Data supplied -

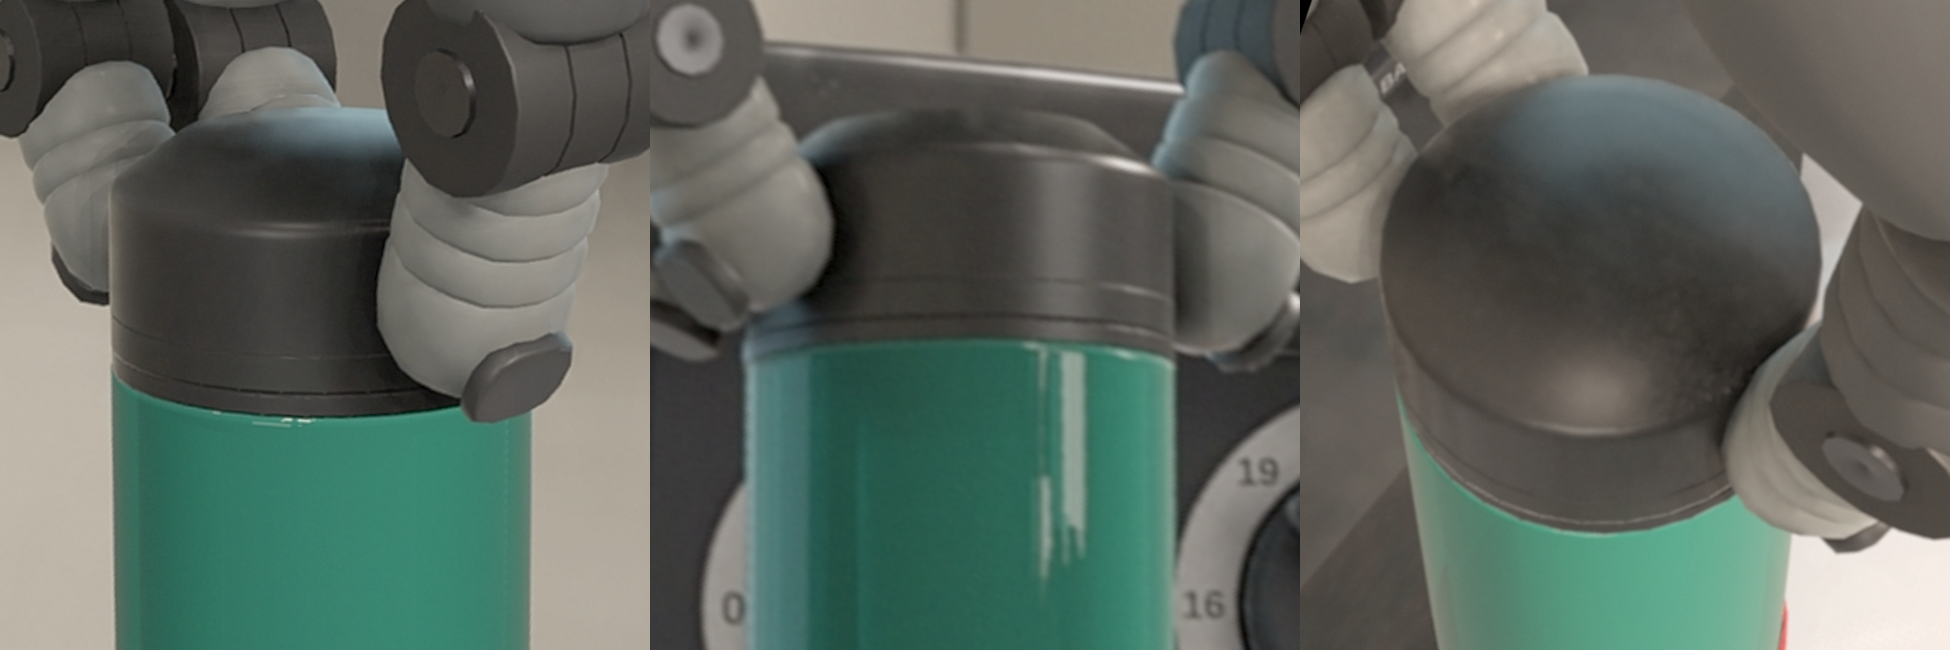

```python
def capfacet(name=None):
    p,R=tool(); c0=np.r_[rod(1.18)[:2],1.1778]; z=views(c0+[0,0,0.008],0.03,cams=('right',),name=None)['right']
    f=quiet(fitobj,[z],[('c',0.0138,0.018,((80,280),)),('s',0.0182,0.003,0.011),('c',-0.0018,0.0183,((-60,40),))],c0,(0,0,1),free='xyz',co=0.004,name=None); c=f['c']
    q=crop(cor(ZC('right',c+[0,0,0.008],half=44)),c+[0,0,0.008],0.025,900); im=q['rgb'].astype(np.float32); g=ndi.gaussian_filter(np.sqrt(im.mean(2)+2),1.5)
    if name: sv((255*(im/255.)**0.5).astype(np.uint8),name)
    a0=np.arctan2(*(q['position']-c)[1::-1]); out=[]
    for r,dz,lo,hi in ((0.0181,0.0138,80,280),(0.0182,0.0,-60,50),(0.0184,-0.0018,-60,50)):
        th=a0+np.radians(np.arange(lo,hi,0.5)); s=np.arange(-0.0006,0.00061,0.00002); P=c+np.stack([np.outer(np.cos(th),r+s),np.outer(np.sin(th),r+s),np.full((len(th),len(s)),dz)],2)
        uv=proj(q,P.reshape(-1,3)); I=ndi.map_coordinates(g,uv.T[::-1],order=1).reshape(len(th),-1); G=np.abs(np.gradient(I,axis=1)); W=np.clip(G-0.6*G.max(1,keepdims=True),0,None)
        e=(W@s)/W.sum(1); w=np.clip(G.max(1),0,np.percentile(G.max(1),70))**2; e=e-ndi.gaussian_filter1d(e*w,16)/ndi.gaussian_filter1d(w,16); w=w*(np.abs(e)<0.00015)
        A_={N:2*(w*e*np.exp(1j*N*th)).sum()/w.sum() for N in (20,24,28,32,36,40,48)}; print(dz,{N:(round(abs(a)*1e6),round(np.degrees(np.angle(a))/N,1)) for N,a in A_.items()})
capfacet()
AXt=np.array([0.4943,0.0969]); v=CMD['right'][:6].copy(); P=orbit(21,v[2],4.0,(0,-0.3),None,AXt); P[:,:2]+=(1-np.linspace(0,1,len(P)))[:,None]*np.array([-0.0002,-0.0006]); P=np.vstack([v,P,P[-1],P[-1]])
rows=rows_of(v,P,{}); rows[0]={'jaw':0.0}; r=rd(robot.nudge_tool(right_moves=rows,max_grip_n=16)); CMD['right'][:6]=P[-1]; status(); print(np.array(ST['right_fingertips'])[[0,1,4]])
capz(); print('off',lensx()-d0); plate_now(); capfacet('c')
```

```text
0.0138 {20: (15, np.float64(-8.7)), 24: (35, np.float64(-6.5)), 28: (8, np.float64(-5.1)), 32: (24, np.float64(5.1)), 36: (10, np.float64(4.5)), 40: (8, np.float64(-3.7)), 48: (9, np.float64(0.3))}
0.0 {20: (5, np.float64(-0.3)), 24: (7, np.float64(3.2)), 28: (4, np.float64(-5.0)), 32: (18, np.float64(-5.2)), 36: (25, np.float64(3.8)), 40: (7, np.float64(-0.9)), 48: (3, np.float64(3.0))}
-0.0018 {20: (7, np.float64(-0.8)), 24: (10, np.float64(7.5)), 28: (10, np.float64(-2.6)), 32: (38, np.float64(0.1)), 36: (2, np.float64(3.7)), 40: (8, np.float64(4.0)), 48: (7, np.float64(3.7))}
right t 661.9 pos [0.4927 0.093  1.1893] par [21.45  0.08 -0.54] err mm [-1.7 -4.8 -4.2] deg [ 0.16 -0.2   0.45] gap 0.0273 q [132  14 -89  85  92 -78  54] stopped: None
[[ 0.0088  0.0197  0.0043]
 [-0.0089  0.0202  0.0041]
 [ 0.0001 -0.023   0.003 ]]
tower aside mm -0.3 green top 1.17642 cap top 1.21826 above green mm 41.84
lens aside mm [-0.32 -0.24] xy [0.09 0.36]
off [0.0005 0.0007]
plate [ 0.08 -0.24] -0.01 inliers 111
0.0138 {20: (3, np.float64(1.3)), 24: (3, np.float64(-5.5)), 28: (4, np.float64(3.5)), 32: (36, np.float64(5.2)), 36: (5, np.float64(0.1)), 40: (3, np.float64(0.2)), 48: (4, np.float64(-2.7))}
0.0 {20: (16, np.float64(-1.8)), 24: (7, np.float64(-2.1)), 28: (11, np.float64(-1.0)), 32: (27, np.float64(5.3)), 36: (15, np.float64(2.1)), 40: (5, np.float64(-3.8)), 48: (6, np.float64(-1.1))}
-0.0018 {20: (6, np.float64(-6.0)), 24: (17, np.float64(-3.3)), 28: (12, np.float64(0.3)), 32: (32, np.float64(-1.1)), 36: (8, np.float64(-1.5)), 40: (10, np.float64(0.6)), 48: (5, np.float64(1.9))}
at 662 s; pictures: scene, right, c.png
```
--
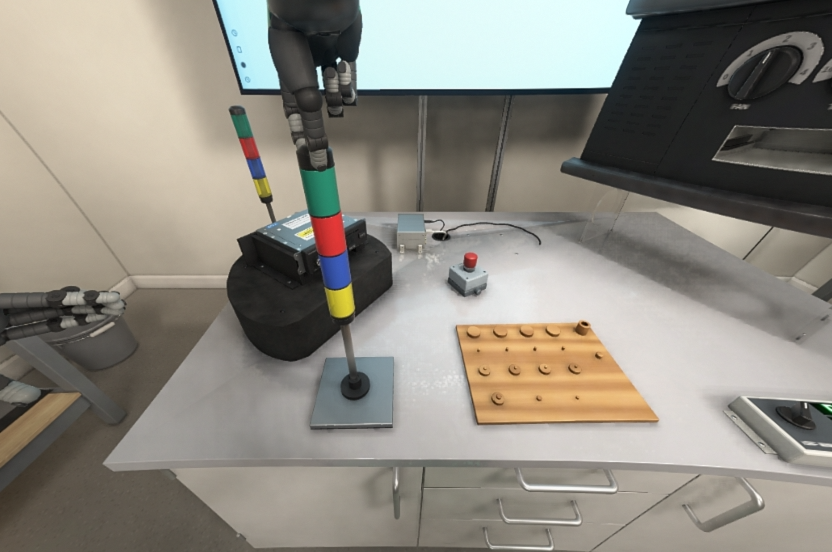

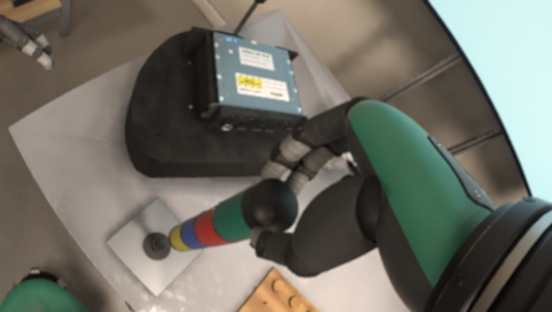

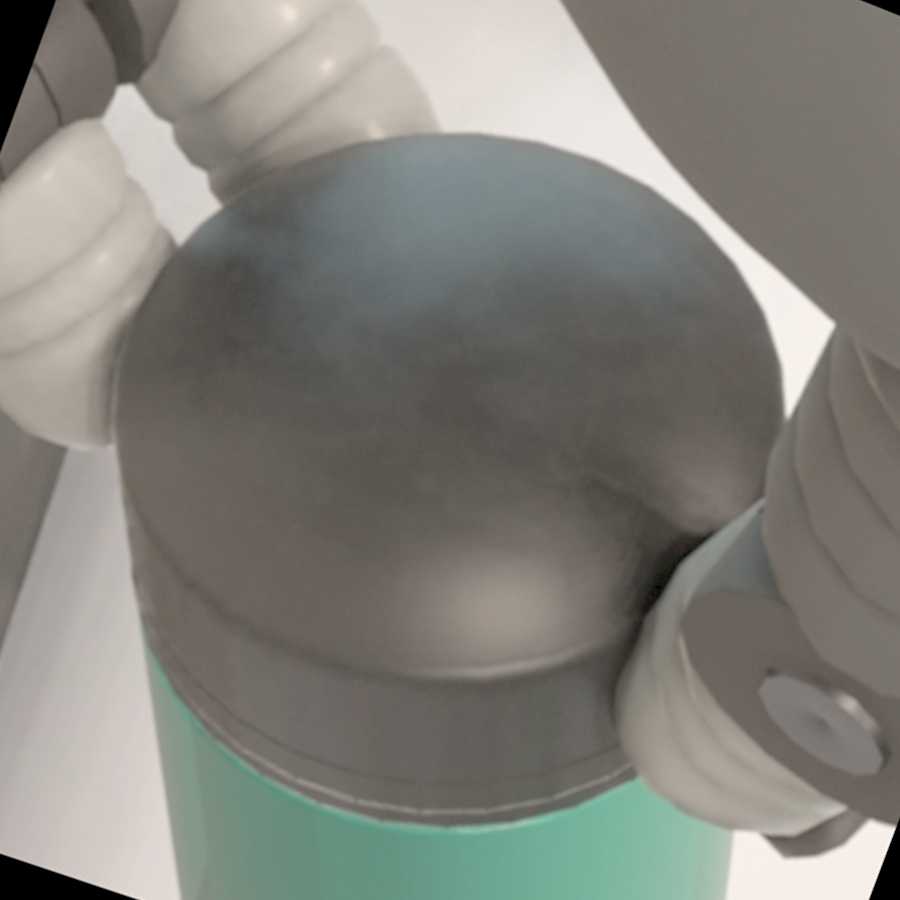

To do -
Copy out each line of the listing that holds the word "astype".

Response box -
    q=crop(cor(ZC('right',c+[0,0,0.008],half=44)),c+[0,0,0.008],0.025,900); im=q['rgb'].astype(np.float32); g=ndi.gaussian_filter(np.sqrt(im.mean(2)+2),1.5)
    if name: sv((255*(im/255.)**0.5).astype(np.uint8),name)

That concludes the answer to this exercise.